As customers seek performance improvements and to cost optimize their workloads, they are evaluating and adopting AWS Graviton2 based instances. This post provides instructions on how to configure your Amazon EC2 Auto Scaling group (ASG) to use both Graviton2 and x86 based Amazon EC2 Instances in the same Auto Scaling group with different AMIs. This allows you to introduce Graviton2 based instances as part of a multiple instance type strategy.
For example, a customer may want to use the same Auto Scaling group definition across multiple Regions, but an instance type might not available in that region yet. Implementing instance and architecture diversity allow those Auto Scaling group definitions to be portable.
Solution Overview
The Amazon EC2 Auto Scaling console currently doesn’t support the selection of multiple launch templates, so I use the AWS Command Line Interface (AWS CLI) throughout this post. First, you create your launch templates that specify AMIs for use on x86 and arm64 based instances. Then you create your Auto Scaling group using a mixed instance policy with instance level overrides to specify the launch template to use for that instance.

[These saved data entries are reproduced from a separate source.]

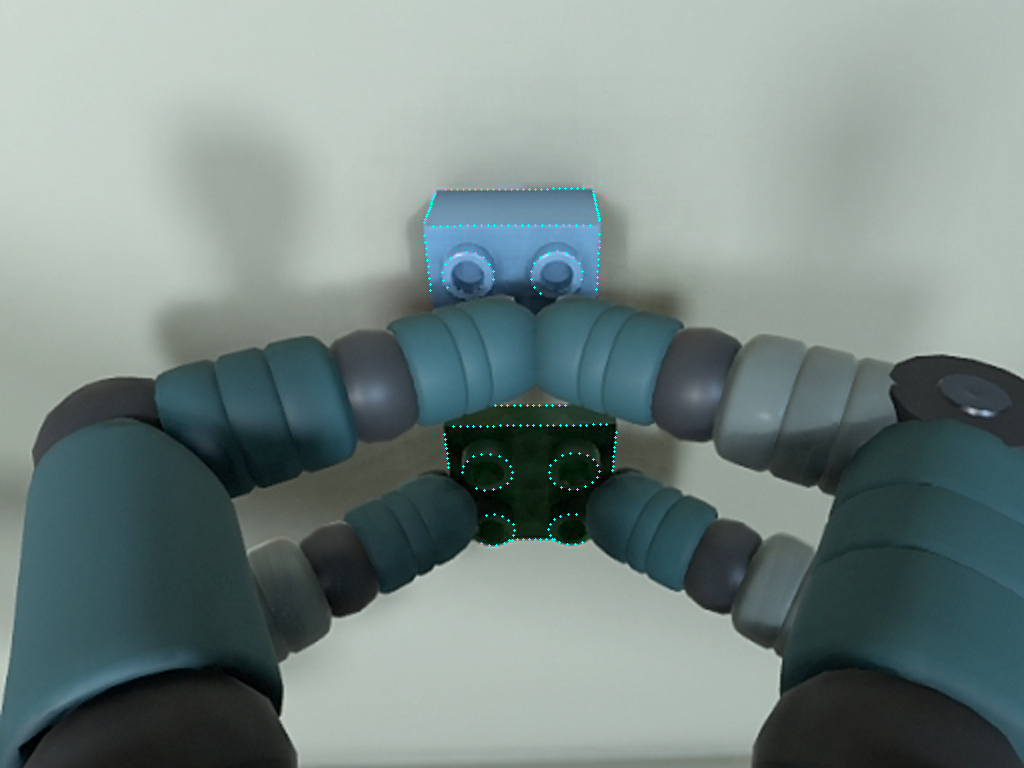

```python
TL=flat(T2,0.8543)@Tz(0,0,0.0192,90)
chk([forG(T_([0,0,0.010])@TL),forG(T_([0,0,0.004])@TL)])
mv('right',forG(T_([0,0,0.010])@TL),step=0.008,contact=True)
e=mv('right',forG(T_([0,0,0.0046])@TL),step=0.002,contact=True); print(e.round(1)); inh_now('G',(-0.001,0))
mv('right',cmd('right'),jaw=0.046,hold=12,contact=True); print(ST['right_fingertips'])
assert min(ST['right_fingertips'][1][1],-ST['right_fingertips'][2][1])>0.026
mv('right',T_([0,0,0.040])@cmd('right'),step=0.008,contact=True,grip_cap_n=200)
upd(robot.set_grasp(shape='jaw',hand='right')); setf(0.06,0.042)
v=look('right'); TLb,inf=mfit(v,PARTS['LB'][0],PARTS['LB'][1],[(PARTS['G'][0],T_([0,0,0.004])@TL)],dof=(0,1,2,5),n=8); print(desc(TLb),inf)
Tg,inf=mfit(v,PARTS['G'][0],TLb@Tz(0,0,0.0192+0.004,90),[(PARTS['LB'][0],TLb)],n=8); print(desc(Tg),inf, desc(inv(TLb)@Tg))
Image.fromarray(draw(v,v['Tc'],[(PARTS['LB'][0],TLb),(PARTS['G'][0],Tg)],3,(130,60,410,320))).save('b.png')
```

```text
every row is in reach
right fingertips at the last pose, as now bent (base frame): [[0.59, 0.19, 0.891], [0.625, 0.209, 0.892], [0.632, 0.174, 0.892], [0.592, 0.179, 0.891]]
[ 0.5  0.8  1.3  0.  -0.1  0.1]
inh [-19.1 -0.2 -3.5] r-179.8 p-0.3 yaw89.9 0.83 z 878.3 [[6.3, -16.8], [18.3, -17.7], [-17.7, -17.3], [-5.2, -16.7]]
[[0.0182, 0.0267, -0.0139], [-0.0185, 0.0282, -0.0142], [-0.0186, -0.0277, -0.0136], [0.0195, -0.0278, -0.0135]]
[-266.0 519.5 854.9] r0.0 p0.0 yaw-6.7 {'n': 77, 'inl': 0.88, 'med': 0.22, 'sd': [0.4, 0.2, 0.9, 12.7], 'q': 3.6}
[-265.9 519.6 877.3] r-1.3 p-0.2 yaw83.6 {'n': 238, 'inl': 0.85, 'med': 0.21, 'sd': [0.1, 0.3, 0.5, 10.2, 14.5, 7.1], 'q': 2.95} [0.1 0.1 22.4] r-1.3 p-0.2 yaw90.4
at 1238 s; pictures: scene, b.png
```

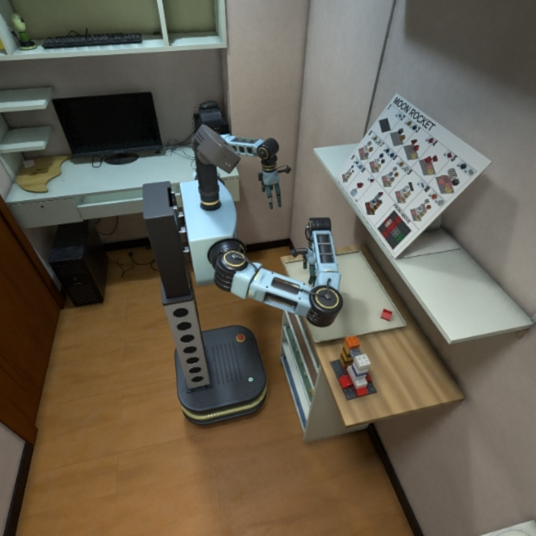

Finally, you extend the launch templates to use architecture-specific EC2 user data to download architecture-specific binaries. Putting it all together, here are the high-level steps to follow:
- Create the launch templates:
- Launch template for x86– Creates a launch template for x86 instances, specifying the AMI but not the instance sizes.

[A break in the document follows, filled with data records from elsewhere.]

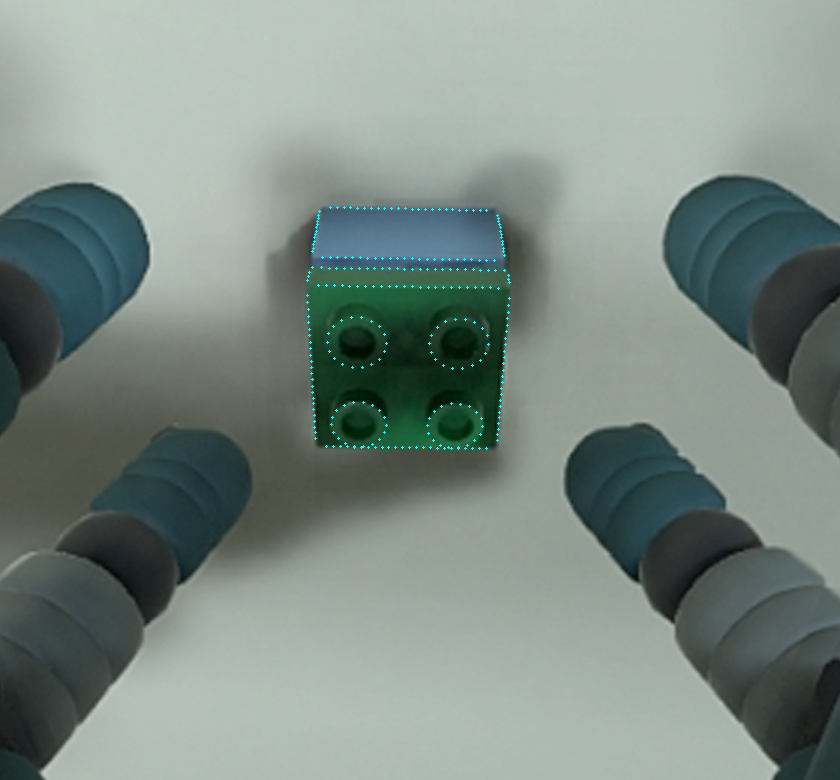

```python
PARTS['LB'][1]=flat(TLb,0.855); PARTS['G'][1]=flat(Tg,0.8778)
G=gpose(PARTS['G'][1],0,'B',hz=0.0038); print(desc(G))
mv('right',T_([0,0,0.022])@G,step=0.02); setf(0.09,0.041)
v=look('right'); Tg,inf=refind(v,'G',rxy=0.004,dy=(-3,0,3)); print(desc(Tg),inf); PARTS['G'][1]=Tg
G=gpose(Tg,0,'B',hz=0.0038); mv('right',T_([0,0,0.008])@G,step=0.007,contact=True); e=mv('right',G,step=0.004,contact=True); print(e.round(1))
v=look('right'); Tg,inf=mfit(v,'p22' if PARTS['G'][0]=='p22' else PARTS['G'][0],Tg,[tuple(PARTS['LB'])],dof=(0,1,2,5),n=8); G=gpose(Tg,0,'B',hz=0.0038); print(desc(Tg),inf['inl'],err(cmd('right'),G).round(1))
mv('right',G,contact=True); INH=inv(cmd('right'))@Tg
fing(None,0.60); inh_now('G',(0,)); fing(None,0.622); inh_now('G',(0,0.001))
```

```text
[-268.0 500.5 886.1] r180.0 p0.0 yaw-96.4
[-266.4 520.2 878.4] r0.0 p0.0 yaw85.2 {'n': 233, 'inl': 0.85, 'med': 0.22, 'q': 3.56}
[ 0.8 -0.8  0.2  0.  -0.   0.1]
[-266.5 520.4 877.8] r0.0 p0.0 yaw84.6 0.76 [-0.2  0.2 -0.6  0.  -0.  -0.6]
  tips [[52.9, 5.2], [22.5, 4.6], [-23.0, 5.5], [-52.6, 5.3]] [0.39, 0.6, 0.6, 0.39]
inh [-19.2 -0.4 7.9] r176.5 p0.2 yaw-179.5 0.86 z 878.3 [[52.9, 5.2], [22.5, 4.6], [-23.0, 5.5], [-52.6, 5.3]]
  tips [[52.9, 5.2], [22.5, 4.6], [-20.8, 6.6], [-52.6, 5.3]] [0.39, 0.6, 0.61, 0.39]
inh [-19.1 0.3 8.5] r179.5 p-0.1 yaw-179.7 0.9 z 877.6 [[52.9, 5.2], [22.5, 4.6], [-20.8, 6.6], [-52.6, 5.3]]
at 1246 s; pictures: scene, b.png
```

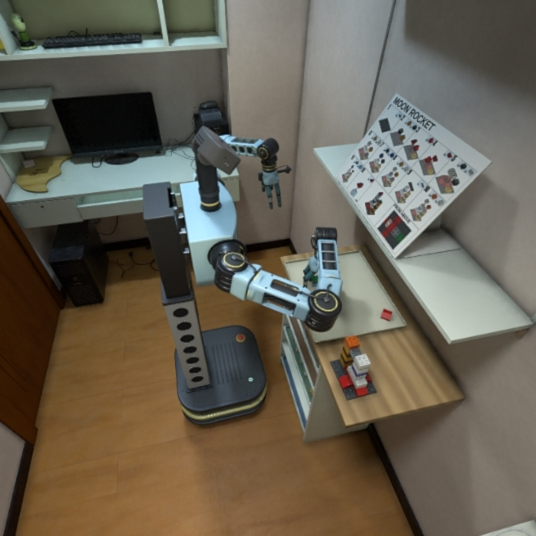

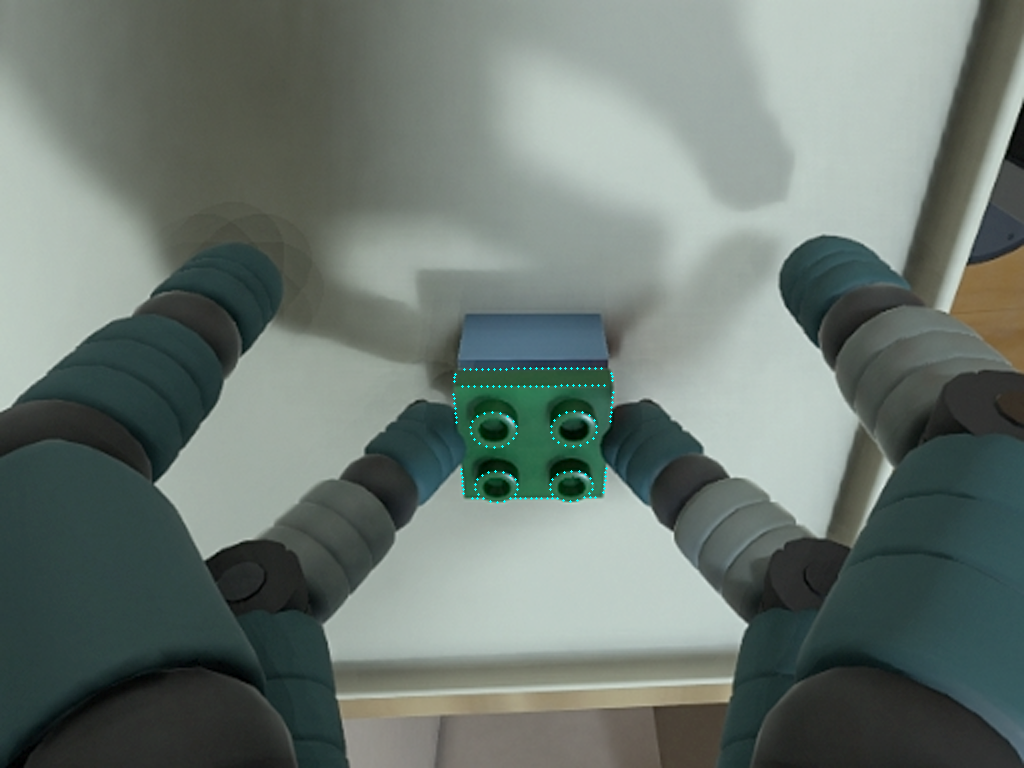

- Launch template for arm64– Creates a launch template for arm64 instances, specifying the AMI but not the instance sizes.

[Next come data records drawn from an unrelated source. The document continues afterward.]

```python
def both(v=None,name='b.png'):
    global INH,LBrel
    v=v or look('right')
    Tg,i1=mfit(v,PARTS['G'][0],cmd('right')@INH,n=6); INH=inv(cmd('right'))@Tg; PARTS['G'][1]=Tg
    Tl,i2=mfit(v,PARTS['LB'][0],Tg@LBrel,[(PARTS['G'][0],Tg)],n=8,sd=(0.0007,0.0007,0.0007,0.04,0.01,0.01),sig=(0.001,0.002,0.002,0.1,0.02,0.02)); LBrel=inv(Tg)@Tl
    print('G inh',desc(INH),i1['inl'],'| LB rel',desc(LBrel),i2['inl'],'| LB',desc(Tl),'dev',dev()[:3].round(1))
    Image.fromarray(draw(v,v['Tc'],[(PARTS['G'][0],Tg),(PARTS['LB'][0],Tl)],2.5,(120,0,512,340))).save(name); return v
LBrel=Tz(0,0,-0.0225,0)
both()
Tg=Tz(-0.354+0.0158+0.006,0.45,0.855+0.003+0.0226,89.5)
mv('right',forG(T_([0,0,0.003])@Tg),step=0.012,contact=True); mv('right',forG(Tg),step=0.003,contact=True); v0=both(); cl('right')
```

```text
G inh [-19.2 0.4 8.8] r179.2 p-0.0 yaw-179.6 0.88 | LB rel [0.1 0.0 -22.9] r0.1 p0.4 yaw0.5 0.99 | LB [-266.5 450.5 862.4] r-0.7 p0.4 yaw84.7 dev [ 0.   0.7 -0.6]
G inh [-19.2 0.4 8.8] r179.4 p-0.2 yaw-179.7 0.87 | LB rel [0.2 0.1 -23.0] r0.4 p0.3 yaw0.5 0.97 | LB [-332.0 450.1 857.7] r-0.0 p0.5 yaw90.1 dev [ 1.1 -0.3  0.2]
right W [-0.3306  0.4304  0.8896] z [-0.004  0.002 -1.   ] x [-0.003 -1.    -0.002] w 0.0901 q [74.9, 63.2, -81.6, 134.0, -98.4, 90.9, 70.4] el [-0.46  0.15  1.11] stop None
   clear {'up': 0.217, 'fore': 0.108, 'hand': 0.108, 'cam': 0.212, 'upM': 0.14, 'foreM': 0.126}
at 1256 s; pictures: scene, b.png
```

- Create the Auto Scaling group that references the launch templates in a mixed instance policy override.
- Create a sample Node.js application.
- Create the architecture-specific user data scripts.
- Modify the launch templates to use architecture-specific user data scripts.
Prerequisites
The prerequisites for this solution are as follows:
- The AWS CLI installed locally. I use AWS CLI version 2 for this post.
- For AWS CLI v2, you must use 2.1.3+
- For AWS CLI v1, you must use 1.18.182+
- The correct AWS Identity and Access Management(IAM) role permissions for your account allowing for the creation and execution of the launch templates, Auto Scaling groups, and launching EC2 instances.
- A source control service such as AWS CodeCommit or GitHub that your user data script can interact with to
git clone
the Hello World Node.js application. - The source code repository initialized and cloned locally.
Create the Launch Templates
You start with creating the launch template for x86 instances, and then the launch template for arm64 instances. These are simple launch templates where you only specify the AMI for Amazon Linux 2 in US-EAST-1 (architecture dependent). You use the AWS CLI cli-input-json feature to make things more readable and repeatable.
You first must add the lt-x86-cli-input.json
file to your local working for reference by the AWS CLI.
- In your preferred text editor, add a new file, and copy paste the following JSON into the file.
{
"LaunchTemplateName": "lt-x86",
"VersionDescription": "LaunchTemplate for x86 instance types using Amazon Linux 2 x86 AMI in US-EAST-1",
"LaunchTemplateData": {
"ImageId": "ami-04bf6dcdc9ab498ca"
}
}
- Save the file in your local working directory and name it
lt-x86-cli-input.json
.
Now, add the lt-arm64-cli-input.json
file into your local working directory.
- In a text editor, add a new file, and copy paste the following JSON into the file.
{
"LaunchTemplateName": "lt-arm64",
"VersionDescription": "LaunchTemplate for Graviton2 instance types using Amazon Linux 2 Arm64 AMI in US-EAST-1",
"LaunchTemplateData": {
"ImageId": "ami-09e7aedfda734b173"
}
}
- Save the file in your local working directory and name it
lt-arm64-cli-input.json
.
Now that your CLI input files are ready, create your launch templates using the CLI.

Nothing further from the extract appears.